Just Another Day at the Office: A Walking Dead Short

“I’ll say,” Lilly comments. She knows enough about Bob’s background by now to know that aside from being a sweet, genial, somewhat lost soul, as well as being a former army medic—which makes him the only inhabitant of the tent city with any medical training—he is also an inveterate drunk.

In the early stages of their friendship, back when Lilly and Megan were still on the road, and Bob had helped them out of a jam at a rest stop crawling with zombies, Bob had made feckless attempts to hide his alcoholism. But by the time the group had settled here in this deserted pastureland five days ago, Lilly had begun regularly helping Bob stagger safely back to his tent at night, making sure nobody robbed him—which was a real threat in a group this large and varied and filled with so much tension. She liked Bob, and she didn’t mind babysitting him as well as the little ones. But it also added an additional layer of stress that Lilly needed as much as she needed a high colonic.

Right now, in fact, she can tell he needs something else from her. She can tell by the way he’s wiping his mouth thoughtfully with his dirty hand.

“Lilly, there’s something else I wanted to—” He stops and swallows awkwardly.

She lets out a sigh. “Spit it out, Bob.”

“It’s none of my business…all right. I just wanted to say…aw, hell.” He takes a deep breath. “Josh Lee, he’s a good man. I visit with him now and again.”

“Yeah…and?”

“And I’m just saying.”

“Go on.”

“I’m just…look…he ain’t doing too good right about now, all right? He thinks you’re sore at him.”

“He thinks I’m what?”

“He thinks you’re mad at him for some reason, and he ain’t sure why.”

“What did he say?”

Bob gives her a shrug. “It’s none of my beeswax. I ain’t exactly privy to…I don’t know, Lilly. He just wishes you wasn’t ignoring him.”

“I’m not.”

Bob looks at her. “You sure?”

“Bob, I’m telling you—”

“All right, look.” Bob waves his hand nervously. “I ain’t telling you what to do. I just think two people like y’all, good folks, it’s a shame something like this, you know, in these times…” His voice trails off.

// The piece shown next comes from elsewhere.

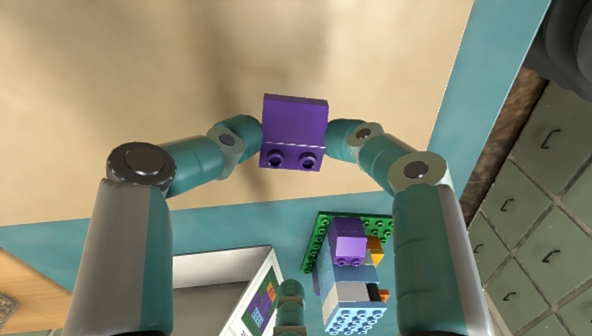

Lilly softens. “I appreciate what you’re saying, Bob, I do.”

She looks down.

Bob purses his lips, thinks it over. “I saw him earlier today, over by the log pile, chopping wood like it was going outta style.”

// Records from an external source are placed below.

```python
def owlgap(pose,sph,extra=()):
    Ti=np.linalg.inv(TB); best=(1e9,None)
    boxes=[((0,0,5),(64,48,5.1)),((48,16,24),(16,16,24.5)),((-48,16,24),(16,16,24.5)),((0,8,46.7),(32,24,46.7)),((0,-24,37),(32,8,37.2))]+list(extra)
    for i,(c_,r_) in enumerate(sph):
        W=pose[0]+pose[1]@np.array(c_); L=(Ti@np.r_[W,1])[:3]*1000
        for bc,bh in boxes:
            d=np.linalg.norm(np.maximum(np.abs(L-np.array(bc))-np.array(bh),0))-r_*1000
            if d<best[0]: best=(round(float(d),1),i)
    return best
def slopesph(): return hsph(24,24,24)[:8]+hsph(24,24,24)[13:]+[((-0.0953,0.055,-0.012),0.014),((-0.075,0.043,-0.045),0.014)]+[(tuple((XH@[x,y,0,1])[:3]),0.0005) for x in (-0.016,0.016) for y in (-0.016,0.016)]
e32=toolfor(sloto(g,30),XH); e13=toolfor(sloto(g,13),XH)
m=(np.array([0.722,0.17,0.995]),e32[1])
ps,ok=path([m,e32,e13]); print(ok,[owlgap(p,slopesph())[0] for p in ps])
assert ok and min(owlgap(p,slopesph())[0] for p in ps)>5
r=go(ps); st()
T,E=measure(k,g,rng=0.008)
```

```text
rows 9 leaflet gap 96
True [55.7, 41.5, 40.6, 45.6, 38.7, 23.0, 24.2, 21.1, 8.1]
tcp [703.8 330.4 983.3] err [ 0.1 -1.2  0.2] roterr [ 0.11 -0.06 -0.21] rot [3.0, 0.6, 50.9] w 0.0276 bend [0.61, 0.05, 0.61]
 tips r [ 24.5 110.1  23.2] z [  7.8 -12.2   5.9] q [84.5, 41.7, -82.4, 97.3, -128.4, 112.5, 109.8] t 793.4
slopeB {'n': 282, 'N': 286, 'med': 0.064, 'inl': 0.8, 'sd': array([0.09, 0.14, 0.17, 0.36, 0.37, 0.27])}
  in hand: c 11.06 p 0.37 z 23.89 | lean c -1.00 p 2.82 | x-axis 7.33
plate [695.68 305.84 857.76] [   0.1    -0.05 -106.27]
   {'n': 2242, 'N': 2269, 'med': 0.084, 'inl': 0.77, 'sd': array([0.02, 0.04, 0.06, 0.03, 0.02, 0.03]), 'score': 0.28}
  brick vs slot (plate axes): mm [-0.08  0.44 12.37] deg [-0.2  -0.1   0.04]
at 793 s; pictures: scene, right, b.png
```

The distance between the loading area and the stack of cordwood measures less than a hundred yards, but crossing it feels like the Bataan Death March to Lilly.

She walks slowly, with her head down, and her hands thrust in the pockets of her jeans to conceal the trembling. She has to weave through a group of women sorting clothes in suitcases, circle around the end of the circus tent, sidestep a group of boys repairing a broken skateboard, and give wide berth to a cluster of men inspecting a row of weapons spread out on a blanket on the ground.

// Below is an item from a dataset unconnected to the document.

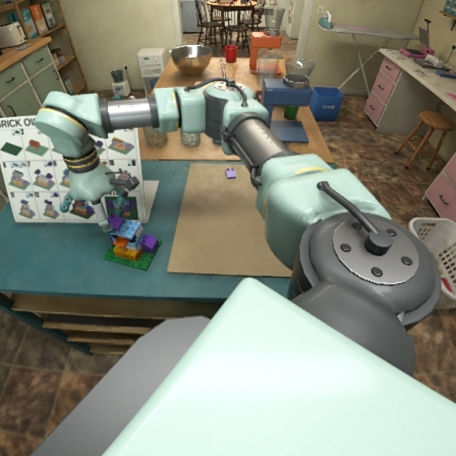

As she passes the men—Chad Bingham included in their number, holding court like a redneck despot—Lilly glances down at the tarnished pistols, eleven of them, different calibers, makes, and models, neatly arrayed like silverware in a drawer. The pair of 12-gauge shotguns from Kmart lie nearby. Only eleven pistols and the shotguns, and a limited number of rounds—the sum total of the settlers’ armory—now standing as a thin tissue of defense between the campers and calamity.